Malaysia’s opportunity lies in converting trade-show visibility into durable supplier linkages, higher-value production and cross-border investment.
The Apparel & Textile Exhibition Malaysia 2026 opened at the Malaysia International Trade and Exhibition Centre in Kuala Lumpur on June 25, bringing together 79 exhibitors from Bangladesh, China, India, Indonesia, Japan and Malaysia. Running through June 27, the event covers more than 4,212 square metres and spans apparel, fabrics, home textiles, machinery, printing, technical textiles, automation and sustainable-production solutions.
Trade momentum supports the ambition
The exhibition arrives as Malaysia seeks a more prominent role in Southeast Asian apparel sourcing. According to trade figures cited in the event release, Malaysia’s apparel and clothing-accessories sector generated RM18.24 billion in total trade during 2025, up 8.3% from the prior year. Exports rose 6.2% to RM6.88 billion, while January–May 2026 export growth was reported at 27.8%.

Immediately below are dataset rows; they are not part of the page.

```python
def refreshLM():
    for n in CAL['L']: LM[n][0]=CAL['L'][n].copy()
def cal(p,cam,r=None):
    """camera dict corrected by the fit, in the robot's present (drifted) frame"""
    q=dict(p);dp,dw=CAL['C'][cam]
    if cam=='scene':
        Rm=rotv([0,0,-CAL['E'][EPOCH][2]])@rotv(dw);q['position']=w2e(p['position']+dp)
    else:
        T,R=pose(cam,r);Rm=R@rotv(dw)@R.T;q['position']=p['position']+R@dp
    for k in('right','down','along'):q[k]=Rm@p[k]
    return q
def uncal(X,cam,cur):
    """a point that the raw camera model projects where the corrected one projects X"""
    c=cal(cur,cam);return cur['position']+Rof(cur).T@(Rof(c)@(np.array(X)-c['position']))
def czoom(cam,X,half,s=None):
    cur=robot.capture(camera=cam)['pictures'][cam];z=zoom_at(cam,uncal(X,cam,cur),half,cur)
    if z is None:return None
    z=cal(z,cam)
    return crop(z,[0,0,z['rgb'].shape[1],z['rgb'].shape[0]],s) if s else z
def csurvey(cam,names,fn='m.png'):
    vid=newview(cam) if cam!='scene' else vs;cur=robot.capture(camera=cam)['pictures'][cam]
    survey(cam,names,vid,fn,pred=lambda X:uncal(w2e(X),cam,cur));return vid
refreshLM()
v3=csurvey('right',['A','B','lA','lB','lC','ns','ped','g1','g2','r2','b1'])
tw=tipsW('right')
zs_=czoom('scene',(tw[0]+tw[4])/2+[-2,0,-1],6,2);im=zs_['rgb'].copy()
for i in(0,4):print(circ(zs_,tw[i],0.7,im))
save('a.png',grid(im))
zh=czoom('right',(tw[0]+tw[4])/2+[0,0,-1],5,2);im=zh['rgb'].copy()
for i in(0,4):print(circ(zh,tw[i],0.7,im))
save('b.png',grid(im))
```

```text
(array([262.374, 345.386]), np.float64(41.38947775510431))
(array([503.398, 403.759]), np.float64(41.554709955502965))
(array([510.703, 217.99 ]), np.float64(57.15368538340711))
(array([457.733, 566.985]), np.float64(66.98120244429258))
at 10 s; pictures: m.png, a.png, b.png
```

Those figures indicate positive momentum, but Malaysia’s commercial proposition cannot rest on scale alone. It sits among much larger export-oriented apparel ecosystems, including Bangladesh, China, India, Indonesia and Vietnam. Its more credible role is as a responsive regional platform for specialised manufacturing, automation, higher-value materials, product development and access to ASEAN markets.
Bangladesh seeks closer supply-chain ties
Bangladesh’s presence is commercially notable. The Bangladesh Knitwear Manufacturers & Exporters Association is an event partner, while Bangladesh’s High Commissioner to Malaysia outlined proposals for buyer missions, business matchmaking and a Bangladesh–Malaysia Textile Forum in Kuala Lumpur.
This presents scope for complementary, rather than purely competitive, trade. Malaysian buyers can access Bangladesh’s large-scale garment and knitwear capacity; Bangladeshi suppliers can strengthen relationships with Southeast Asian buyers, source selected materials or technology, and explore joint ventures serving regional markets.
Technology becomes the differentiator
ATEX’s exhibitor profile reflects where Malaysia intends to compete: machinery, digital manufacturing, automation, technical textiles, sustainable production and higher-value fashion capability. The organiser positions the exhibition as a sourcing platform connecting manufacturers, suppliers, brands, retailers and product-development teams across the regional value chain.
For manufacturers, this matters more than exhibition attendance. Buyers increasingly assess suppliers on lead time, compliance data, traceability, engineering capability and material innovation alongside price.
The immediate test is conversion. Business-matching and networking programmes are built into the three-day event, but Malaysia’s broader hub claim will depend on whether those meetings translate into repeat sourcing contracts, technology investment and lasting production partnerships beyond the exhibition floor.